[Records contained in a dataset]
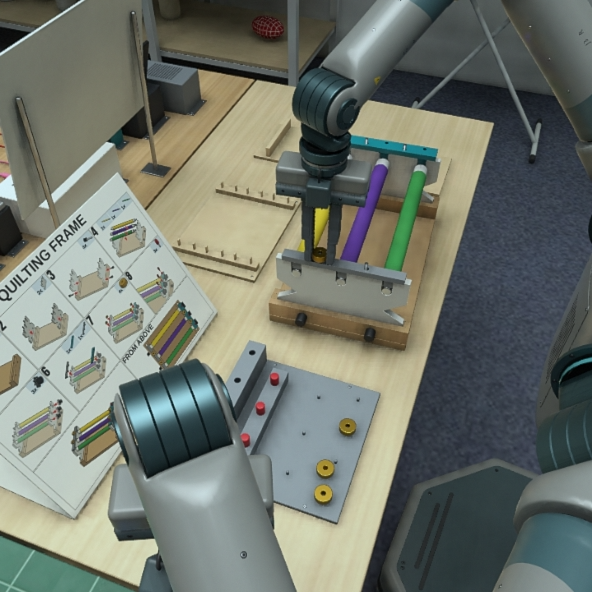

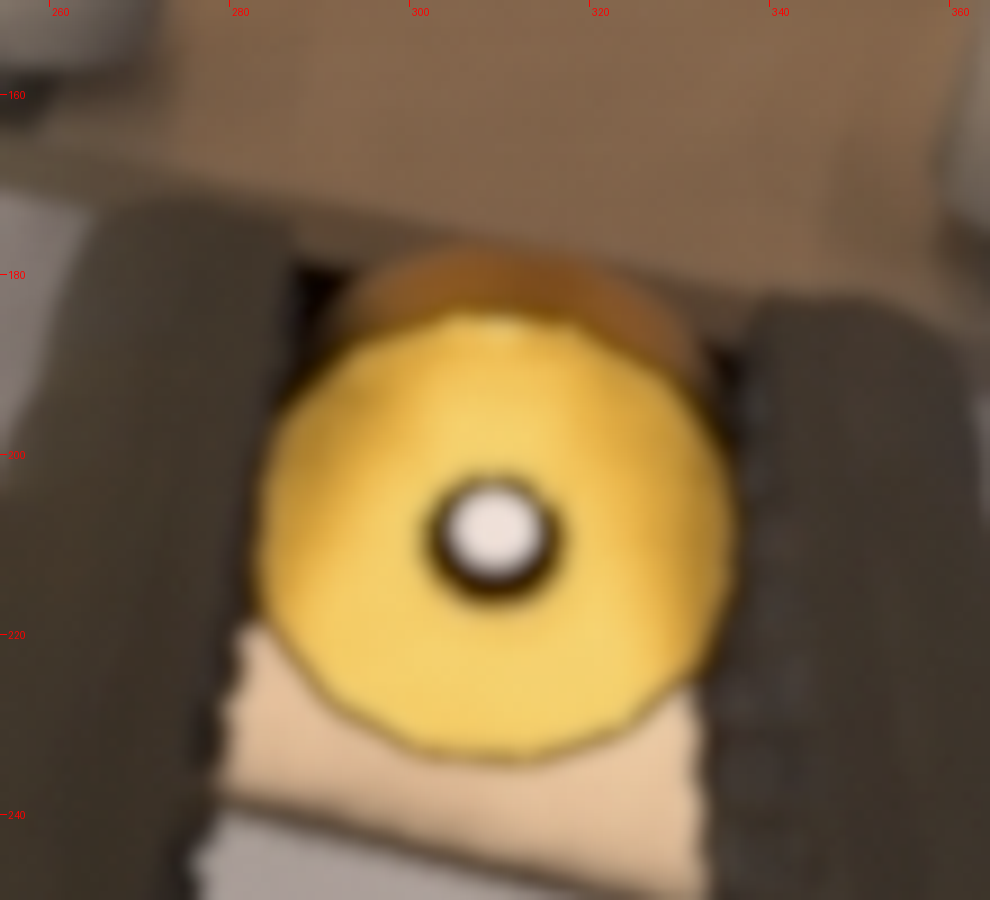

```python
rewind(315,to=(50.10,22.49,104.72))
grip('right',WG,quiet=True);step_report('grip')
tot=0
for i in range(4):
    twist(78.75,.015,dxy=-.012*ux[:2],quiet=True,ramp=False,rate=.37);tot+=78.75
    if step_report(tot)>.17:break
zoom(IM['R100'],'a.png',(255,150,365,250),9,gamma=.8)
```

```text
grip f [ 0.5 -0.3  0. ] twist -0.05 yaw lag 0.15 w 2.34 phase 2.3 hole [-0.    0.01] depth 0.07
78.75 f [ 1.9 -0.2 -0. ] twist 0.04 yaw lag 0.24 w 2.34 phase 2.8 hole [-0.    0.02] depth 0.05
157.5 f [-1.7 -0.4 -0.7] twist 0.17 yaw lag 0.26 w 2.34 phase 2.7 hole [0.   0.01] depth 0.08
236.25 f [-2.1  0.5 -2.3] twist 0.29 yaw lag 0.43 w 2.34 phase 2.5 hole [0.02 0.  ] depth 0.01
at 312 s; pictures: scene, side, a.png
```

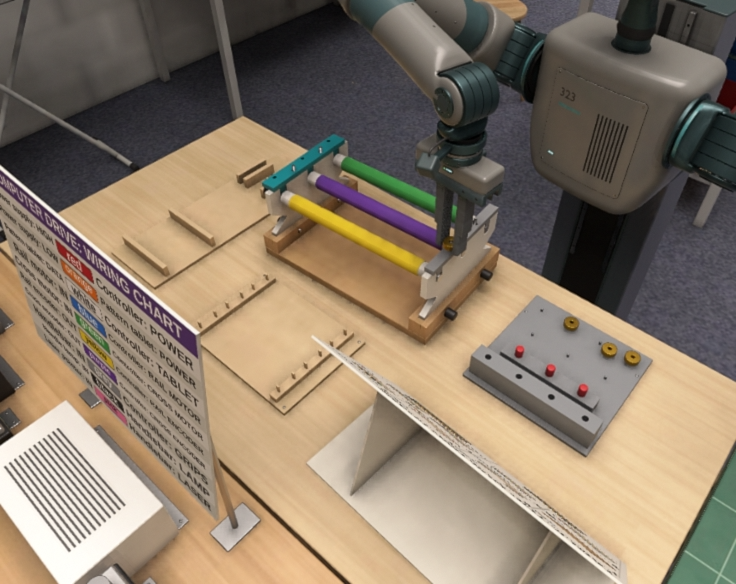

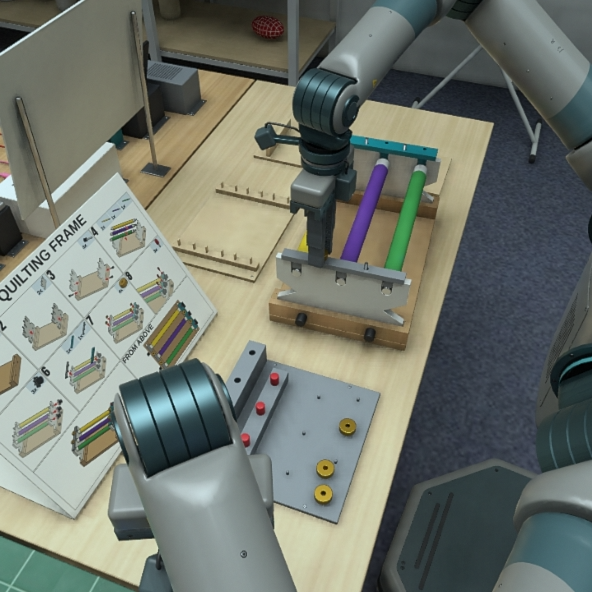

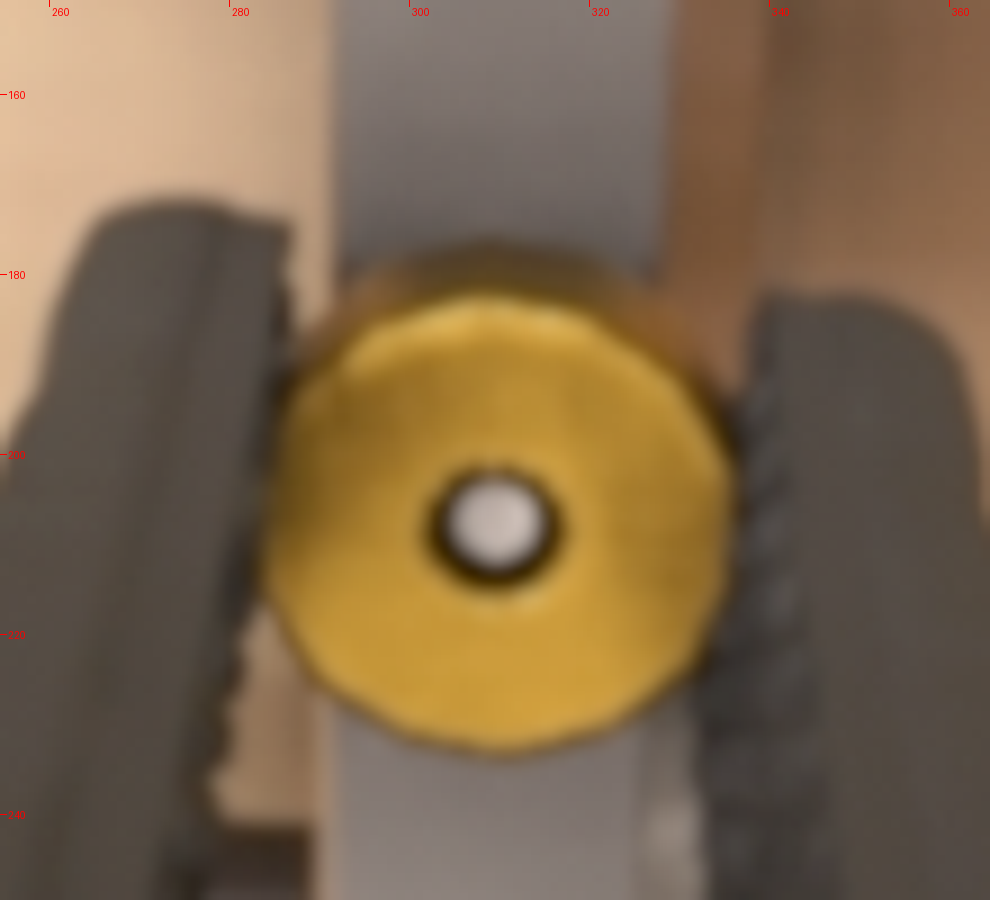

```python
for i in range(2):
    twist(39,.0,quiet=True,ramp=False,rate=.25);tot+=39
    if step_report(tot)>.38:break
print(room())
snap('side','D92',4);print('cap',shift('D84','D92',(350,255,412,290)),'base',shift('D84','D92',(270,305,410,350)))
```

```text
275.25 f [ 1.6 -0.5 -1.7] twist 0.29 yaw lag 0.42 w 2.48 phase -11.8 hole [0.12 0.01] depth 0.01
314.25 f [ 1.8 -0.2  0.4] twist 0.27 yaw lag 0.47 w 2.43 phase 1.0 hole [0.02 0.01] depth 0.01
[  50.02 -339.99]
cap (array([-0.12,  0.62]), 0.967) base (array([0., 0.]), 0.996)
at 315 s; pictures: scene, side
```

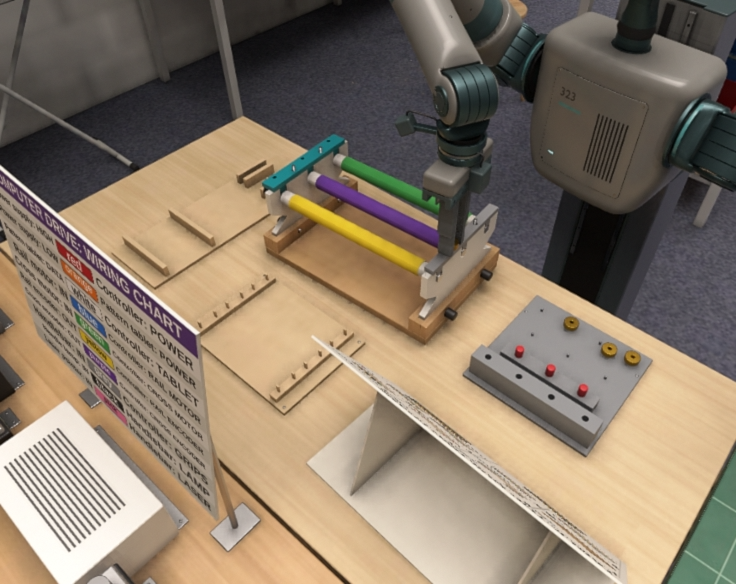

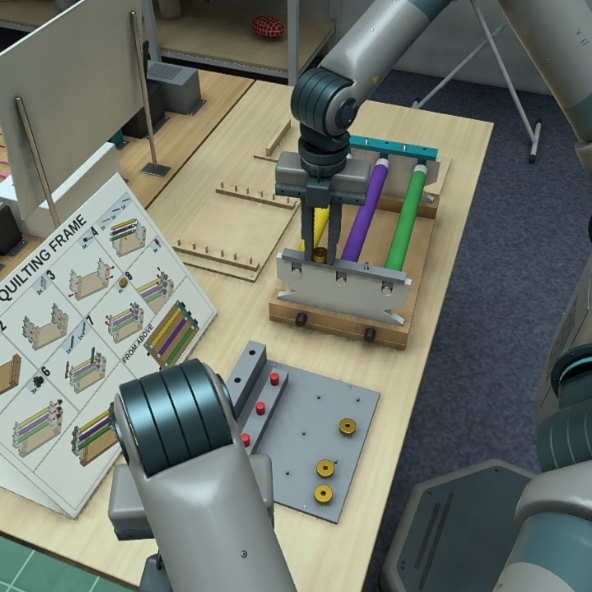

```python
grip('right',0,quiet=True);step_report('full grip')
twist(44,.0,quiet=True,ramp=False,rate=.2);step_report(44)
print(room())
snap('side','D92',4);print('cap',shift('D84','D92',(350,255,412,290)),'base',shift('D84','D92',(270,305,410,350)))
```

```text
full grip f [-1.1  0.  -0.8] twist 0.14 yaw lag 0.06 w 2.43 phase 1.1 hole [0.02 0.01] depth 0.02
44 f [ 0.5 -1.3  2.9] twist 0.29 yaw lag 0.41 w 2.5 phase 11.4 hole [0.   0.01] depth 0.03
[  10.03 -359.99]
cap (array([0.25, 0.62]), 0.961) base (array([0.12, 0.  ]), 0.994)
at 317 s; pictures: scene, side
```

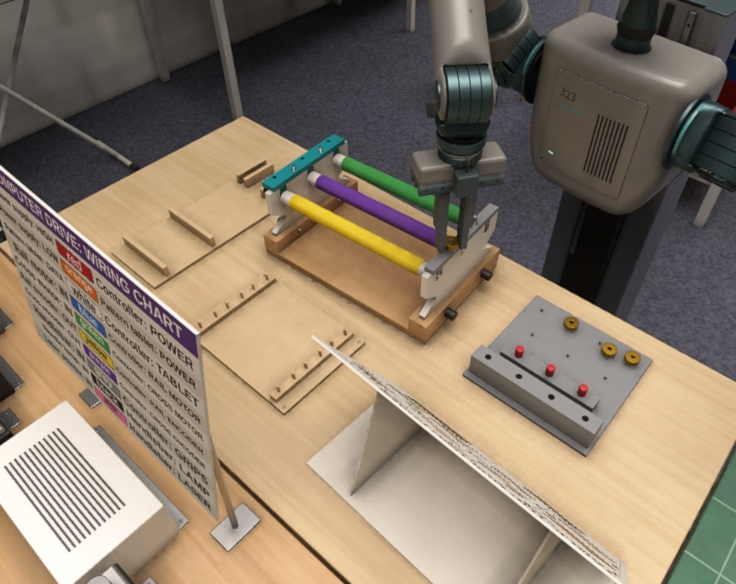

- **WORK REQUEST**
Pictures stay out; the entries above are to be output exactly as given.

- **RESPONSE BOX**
```python
rewind(315,to=(50.10,22.49,104.72))
grip('right',WG,quiet=True);step_report('grip')
tot=0
for i in range(4):
    twist(78.75,.015,dxy=-.012*ux[:2],quiet=True,ramp=False,rate=.37);tot+=78.75
    if step_report(tot)>.17:break
zoom(IM['R100'],'a.png',(255,150,365,250),9,gamma=.8)
```

```text
grip f [ 0.5 -0.3  0. ] twist -0.05 yaw lag 0.15 w 2.34 phase 2.3 hole [-0.    0.01] depth 0.07
78.75 f [ 1.9 -0.2 -0. ] twist 0.04 yaw lag 0.24 w 2.34 phase 2.8 hole [-0.    0.02] depth 0.05
157.5 f [-1.7 -0.4 -0.7] twist 0.17 yaw lag 0.26 w 2.34 phase 2.7 hole [0.   0.01] depth 0.08
236.25 f [-2.1  0.5 -2.3] twist 0.29 yaw lag 0.43 w 2.34 phase 2.5 hole [0.02 0.  ] depth 0.01
at 312 s; pictures: scene, side, a.png
```




```python
for i in range(2):
    twist(39,.0,quiet=True,ramp=False,rate=.25);tot+=39
    if step_report(tot)>.38:break
print(room())
snap('side','D92',4);print('cap',shift('D84','D92',(350,255,412,290)),'base',shift('D84','D92',(270,305,410,350)))
```

```text
275.25 f [ 1.6 -0.5 -1.7] twist 0.29 yaw lag 0.42 w 2.48 phase -11.8 hole [0.12 0.01] depth 0.01
314.25 f [ 1.8 -0.2  0.4] twist 0.27 yaw lag 0.47 w 2.43 phase 1.0 hole [0.02 0.01] depth 0.01
[  50.02 -339.99]
cap (array([-0.12,  0.62]), 0.967) base (array([0., 0.]), 0.996)
at 315 s; pictures: scene, side
```



```python
grip('right',0,quiet=True);step_report('full grip')
twist(44,.0,quiet=True,ramp=False,rate=.2);step_report(44)
print(room())
snap('side','D92',4);print('cap',shift('D84','D92',(350,255,412,290)),'base',shift('D84','D92',(270,305,410,350)))
```

```text
full grip f [-1.1  0.  -0.8] twist 0.14 yaw lag 0.06 w 2.43 phase 1.1 hole [0.02 0.01] depth 0.02
44 f [ 0.5 -1.3  2.9] twist 0.29 yaw lag 0.41 w 2.5 phase 11.4 hole [0.   0.01] depth 0.03
[  10.03 -359.99]
cap (array([0.25, 0.62]), 0.961) base (array([0.12, 0.  ]), 0.994)
at 317 s; pictures: scene, side
```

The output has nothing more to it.